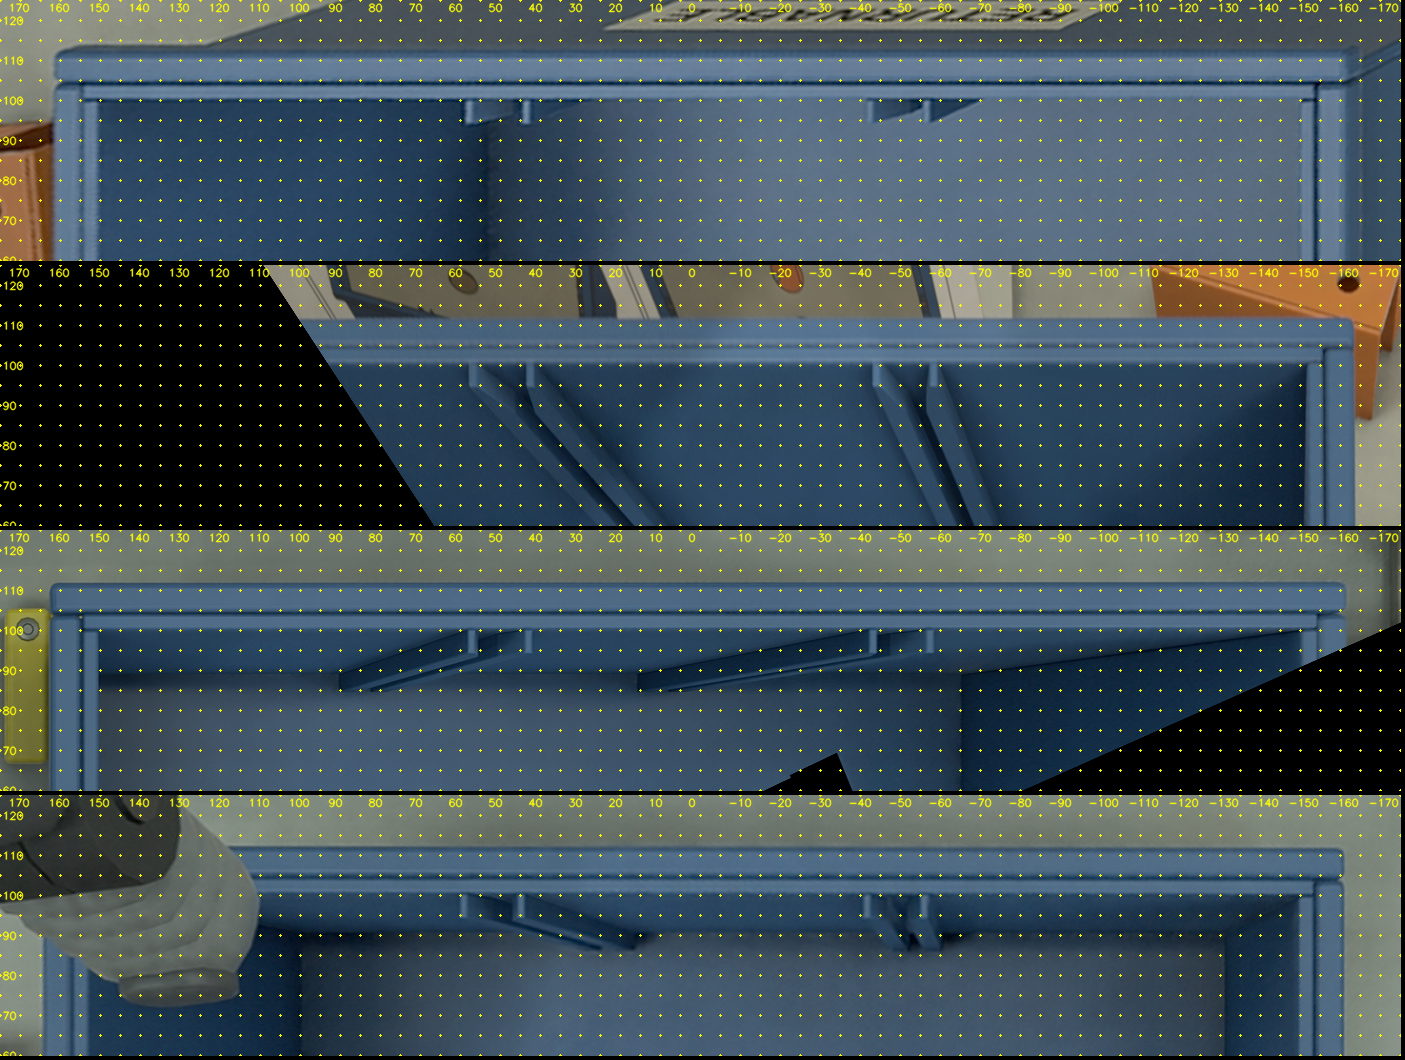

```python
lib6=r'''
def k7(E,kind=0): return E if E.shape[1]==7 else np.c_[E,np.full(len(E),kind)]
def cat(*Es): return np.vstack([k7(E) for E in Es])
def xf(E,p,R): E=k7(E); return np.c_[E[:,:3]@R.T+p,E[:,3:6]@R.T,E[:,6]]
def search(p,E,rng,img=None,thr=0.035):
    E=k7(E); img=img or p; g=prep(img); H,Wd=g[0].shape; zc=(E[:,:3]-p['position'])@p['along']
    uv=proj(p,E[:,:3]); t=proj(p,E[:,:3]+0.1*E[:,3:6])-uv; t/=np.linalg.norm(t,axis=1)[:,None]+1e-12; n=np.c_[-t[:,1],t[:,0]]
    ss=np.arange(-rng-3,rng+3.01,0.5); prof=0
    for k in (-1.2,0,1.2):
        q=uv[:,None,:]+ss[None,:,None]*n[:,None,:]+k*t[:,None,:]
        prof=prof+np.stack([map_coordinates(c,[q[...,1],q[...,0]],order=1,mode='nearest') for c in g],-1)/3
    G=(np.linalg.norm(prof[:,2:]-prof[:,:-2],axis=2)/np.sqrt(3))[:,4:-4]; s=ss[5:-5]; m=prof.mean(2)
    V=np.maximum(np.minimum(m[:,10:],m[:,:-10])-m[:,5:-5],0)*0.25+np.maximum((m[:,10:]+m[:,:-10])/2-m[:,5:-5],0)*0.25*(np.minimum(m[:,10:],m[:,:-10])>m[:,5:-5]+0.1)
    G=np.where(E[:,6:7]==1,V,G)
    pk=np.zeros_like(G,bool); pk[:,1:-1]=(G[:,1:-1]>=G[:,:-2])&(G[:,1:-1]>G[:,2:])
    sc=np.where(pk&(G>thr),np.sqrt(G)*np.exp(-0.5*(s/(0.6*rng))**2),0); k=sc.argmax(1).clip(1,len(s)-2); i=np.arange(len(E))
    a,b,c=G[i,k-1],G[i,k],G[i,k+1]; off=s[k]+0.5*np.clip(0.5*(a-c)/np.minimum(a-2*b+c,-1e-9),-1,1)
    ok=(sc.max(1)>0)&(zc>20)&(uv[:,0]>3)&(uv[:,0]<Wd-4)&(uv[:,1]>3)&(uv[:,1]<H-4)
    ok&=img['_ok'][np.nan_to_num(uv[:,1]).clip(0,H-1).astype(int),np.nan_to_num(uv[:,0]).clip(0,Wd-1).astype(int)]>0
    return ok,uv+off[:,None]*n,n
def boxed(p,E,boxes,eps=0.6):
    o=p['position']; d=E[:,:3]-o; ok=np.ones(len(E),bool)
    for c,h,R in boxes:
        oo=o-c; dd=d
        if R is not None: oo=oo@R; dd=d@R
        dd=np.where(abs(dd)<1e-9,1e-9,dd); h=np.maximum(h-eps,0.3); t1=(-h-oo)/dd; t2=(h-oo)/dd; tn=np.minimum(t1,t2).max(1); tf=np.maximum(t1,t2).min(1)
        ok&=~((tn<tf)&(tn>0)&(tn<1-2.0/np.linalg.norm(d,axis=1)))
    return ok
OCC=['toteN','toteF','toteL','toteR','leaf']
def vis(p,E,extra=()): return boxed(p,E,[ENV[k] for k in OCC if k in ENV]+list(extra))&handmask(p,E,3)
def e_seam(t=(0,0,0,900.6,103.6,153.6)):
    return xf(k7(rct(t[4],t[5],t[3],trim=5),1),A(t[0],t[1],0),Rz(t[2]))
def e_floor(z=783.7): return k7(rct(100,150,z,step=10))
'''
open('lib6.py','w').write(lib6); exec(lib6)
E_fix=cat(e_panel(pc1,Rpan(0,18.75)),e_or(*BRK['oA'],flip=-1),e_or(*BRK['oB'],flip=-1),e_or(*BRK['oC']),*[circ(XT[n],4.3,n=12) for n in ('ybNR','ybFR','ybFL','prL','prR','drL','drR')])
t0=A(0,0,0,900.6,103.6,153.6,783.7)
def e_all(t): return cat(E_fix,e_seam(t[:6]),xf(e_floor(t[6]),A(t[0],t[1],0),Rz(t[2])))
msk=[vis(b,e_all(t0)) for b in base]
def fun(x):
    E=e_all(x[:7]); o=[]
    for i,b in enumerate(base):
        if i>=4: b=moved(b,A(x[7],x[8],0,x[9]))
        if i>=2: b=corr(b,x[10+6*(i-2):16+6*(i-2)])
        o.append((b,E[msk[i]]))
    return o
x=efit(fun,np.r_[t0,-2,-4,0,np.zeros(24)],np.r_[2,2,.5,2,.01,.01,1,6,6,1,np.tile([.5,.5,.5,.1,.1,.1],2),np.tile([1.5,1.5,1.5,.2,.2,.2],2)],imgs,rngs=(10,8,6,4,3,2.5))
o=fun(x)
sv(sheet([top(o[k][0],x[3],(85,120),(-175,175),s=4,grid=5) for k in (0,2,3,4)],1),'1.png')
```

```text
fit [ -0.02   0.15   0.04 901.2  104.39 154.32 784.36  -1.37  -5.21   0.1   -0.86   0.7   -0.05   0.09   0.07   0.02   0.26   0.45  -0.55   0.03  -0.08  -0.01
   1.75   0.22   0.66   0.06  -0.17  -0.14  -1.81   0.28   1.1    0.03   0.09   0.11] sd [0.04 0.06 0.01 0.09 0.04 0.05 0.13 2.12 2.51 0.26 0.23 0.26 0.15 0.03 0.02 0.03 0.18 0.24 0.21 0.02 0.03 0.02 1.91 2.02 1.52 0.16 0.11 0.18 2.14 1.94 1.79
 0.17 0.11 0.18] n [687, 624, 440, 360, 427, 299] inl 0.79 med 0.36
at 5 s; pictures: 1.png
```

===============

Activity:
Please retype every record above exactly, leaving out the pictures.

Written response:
```python
lib6=r'''
def k7(E,kind=0): return E if E.shape[1]==7 else np.c_[E,np.full(len(E),kind)]
def cat(*Es): return np.vstack([k7(E) for E in Es])
def xf(E,p,R): E=k7(E); return np.c_[E[:,:3]@R.T+p,E[:,3:6]@R.T,E[:,6]]
def search(p,E,rng,img=None,thr=0.035):
    E=k7(E); img=img or p; g=prep(img); H,Wd=g[0].shape; zc=(E[:,:3]-p['position'])@p['along']
    uv=proj(p,E[:,:3]); t=proj(p,E[:,:3]+0.1*E[:,3:6])-uv; t/=np.linalg.norm(t,axis=1)[:,None]+1e-12; n=np.c_[-t[:,1],t[:,0]]
    ss=np.arange(-rng-3,rng+3.01,0.5); prof=0
    for k in (-1.2,0,1.2):
        q=uv[:,None,:]+ss[None,:,None]*n[:,None,:]+k*t[:,None,:]
        prof=prof+np.stack([map_coordinates(c,[q[...,1],q[...,0]],order=1,mode='nearest') for c in g],-1)/3
    G=(np.linalg.norm(prof[:,2:]-prof[:,:-2],axis=2)/np.sqrt(3))[:,4:-4]; s=ss[5:-5]; m=prof.mean(2)
    V=np.maximum(np.minimum(m[:,10:],m[:,:-10])-m[:,5:-5],0)*0.25+np.maximum((m[:,10:]+m[:,:-10])/2-m[:,5:-5],0)*0.25*(np.minimum(m[:,10:],m[:,:-10])>m[:,5:-5]+0.1)
    G=np.where(E[:,6:7]==1,V,G)
    pk=np.zeros_like(G,bool); pk[:,1:-1]=(G[:,1:-1]>=G[:,:-2])&(G[:,1:-1]>G[:,2:])
    sc=np.where(pk&(G>thr),np.sqrt(G)*np.exp(-0.5*(s/(0.6*rng))**2),0); k=sc.argmax(1).clip(1,len(s)-2); i=np.arange(len(E))
    a,b,c=G[i,k-1],G[i,k],G[i,k+1]; off=s[k]+0.5*np.clip(0.5*(a-c)/np.minimum(a-2*b+c,-1e-9),-1,1)
    ok=(sc.max(1)>0)&(zc>20)&(uv[:,0]>3)&(uv[:,0]<Wd-4)&(uv[:,1]>3)&(uv[:,1]<H-4)
    ok&=img['_ok'][np.nan_to_num(uv[:,1]).clip(0,H-1).astype(int),np.nan_to_num(uv[:,0]).clip(0,Wd-1).astype(int)]>0
    return ok,uv+off[:,None]*n,n
def boxed(p,E,boxes,eps=0.6):
    o=p['position']; d=E[:,:3]-o; ok=np.ones(len(E),bool)
    for c,h,R in boxes:
        oo=o-c; dd=d
        if R is not None: oo=oo@R; dd=d@R
        dd=np.where(abs(dd)<1e-9,1e-9,dd); h=np.maximum(h-eps,0.3); t1=(-h-oo)/dd; t2=(h-oo)/dd; tn=np.minimum(t1,t2).max(1); tf=np.maximum(t1,t2).min(1)
        ok&=~((tn<tf)&(tn>0)&(tn<1-2.0/np.linalg.norm(d,axis=1)))
    return ok
OCC=['toteN','toteF','toteL','toteR','leaf']
def vis(p,E,extra=()): return boxed(p,E,[ENV[k] for k in OCC if k in ENV]+list(extra))&handmask(p,E,3)
def e_seam(t=(0,0,0,900.6,103.6,153.6)):
    return xf(k7(rct(t[4],t[5],t[3],trim=5),1),A(t[0],t[1],0),Rz(t[2]))
def e_floor(z=783.7): return k7(rct(100,150,z,step=10))
'''
open('lib6.py','w').write(lib6); exec(lib6)
E_fix=cat(e_panel(pc1,Rpan(0,18.75)),e_or(*BRK['oA'],flip=-1),e_or(*BRK['oB'],flip=-1),e_or(*BRK['oC']),*[circ(XT[n],4.3,n=12) for n in ('ybNR','ybFR','ybFL','prL','prR','drL','drR')])
t0=A(0,0,0,900.6,103.6,153.6,783.7)
def e_all(t): return cat(E_fix,e_seam(t[:6]),xf(e_floor(t[6]),A(t[0],t[1],0),Rz(t[2])))
msk=[vis(b,e_all(t0)) for b in base]
def fun(x):
    E=e_all(x[:7]); o=[]
    for i,b in enumerate(base):
        if i>=4: b=moved(b,A(x[7],x[8],0,x[9]))
        if i>=2: b=corr(b,x[10+6*(i-2):16+6*(i-2)])
        o.append((b,E[msk[i]]))
    return o
x=efit(fun,np.r_[t0,-2,-4,0,np.zeros(24)],np.r_[2,2,.5,2,.01,.01,1,6,6,1,np.tile([.5,.5,.5,.1,.1,.1],2),np.tile([1.5,1.5,1.5,.2,.2,.2],2)],imgs,rngs=(10,8,6,4,3,2.5))
o=fun(x)
sv(sheet([top(o[k][0],x[3],(85,120),(-175,175),s=4,grid=5) for k in (0,2,3,4)],1),'1.png')
```

```text
fit [ -0.02   0.15   0.04 901.2  104.39 154.32 784.36  -1.37  -5.21   0.1   -0.86   0.7   -0.05   0.09   0.07   0.02   0.26   0.45  -0.55   0.03  -0.08  -0.01
   1.75   0.22   0.66   0.06  -0.17  -0.14  -1.81   0.28   1.1    0.03   0.09   0.11] sd [0.04 0.06 0.01 0.09 0.04 0.05 0.13 2.12 2.51 0.26 0.23 0.26 0.15 0.03 0.02 0.03 0.18 0.24 0.21 0.02 0.03 0.02 1.91 2.02 1.52 0.16 0.11 0.18 2.14 1.94 1.79
 0.17 0.11 0.18] n [687, 624, 440, 360, 427, 299] inl 0.79 med 0.36
at 5 s; pictures: 1.png
```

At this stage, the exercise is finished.